Mark Cuban Saves St. Patrick’s Day Parade

By now you’ve probably heard that Mark Cuban cut a check to keep the Greenville Avenue St. Patrick’s Day Parade afloat.

One of my boys at the Observer, Greg Howard, caught up with Cuban last night and asked him why.

“I thought it was unfair to the future generations,” Cuban said, “because they wouldn’t be able to kill as many brain cells as I did.”

That in mind, how many Park Cities folks head to the parade every year? Is it a young man’s game, or an East Dallas man’s game? It wouldn’t take long for lots of folks from University Park to walk over there; just wondering if any actually do.

4 thoughts on “Mark Cuban Saves St. Patrick’s Day Parade

  • February 16, 2012 at 11:49 am

    I have walked over to the parade. I was generally let down. The “floats” were pretty unexciting. The only positive to me was the novelty of not being subject to open container enforcement. That novelty wore off really quickly when I came back home to litter in my yard and a guy urinating in my driveway (which was blocked by a truck that didn’t move until the next morning – we were beginning to think the owner was spending the weekend in the drunk tank).

    I’d rather just do the after party with live bands on lower Greenville and leave the “parade” to the kids. I guess I’m getting old?

  • February 17, 2012 at 10:15 am

    The problem is the parade is not really kid-friendly. Nor are the patrons’ wear. We went kidless last year as did our friends/neighbors but what our friends/neighbors wore was not appropriate for those other parents who brought their kids. I’m an adult and didn’t mind the skimpy costumes and such but it’s just a huge drunkfest no matter what anyone says. A tradition yes but one to share with the kids? I don’t really think so.
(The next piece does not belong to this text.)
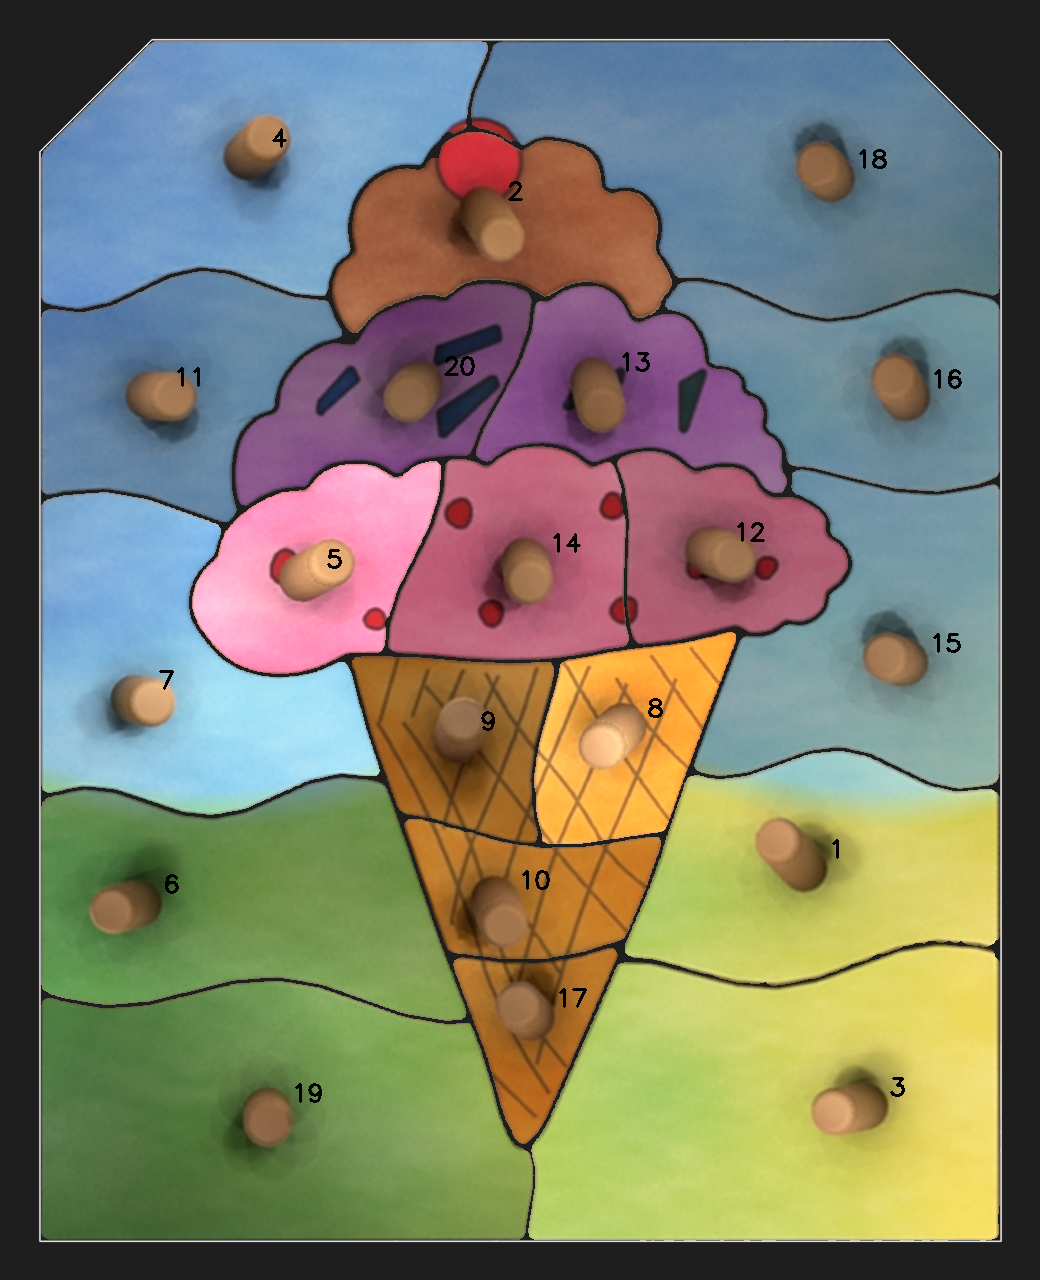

  • February 17, 2012 at 3:31 pm

    I still have a Bart Simpson poster that says “Eat My Shorts” from the parade when I was in fourth grade. It is definitely not for children anymore.

    I think the parade is a little bit of Mardi Gras for young mostly single adults from 20 to early 30s. As long as the celebration stays safe, why not keep it alive?

    At this point in my life, I would rather do other things, but I basically agree with Mark Cuban. I got to kill brain cells and be young and stupid once, and it sure was fun.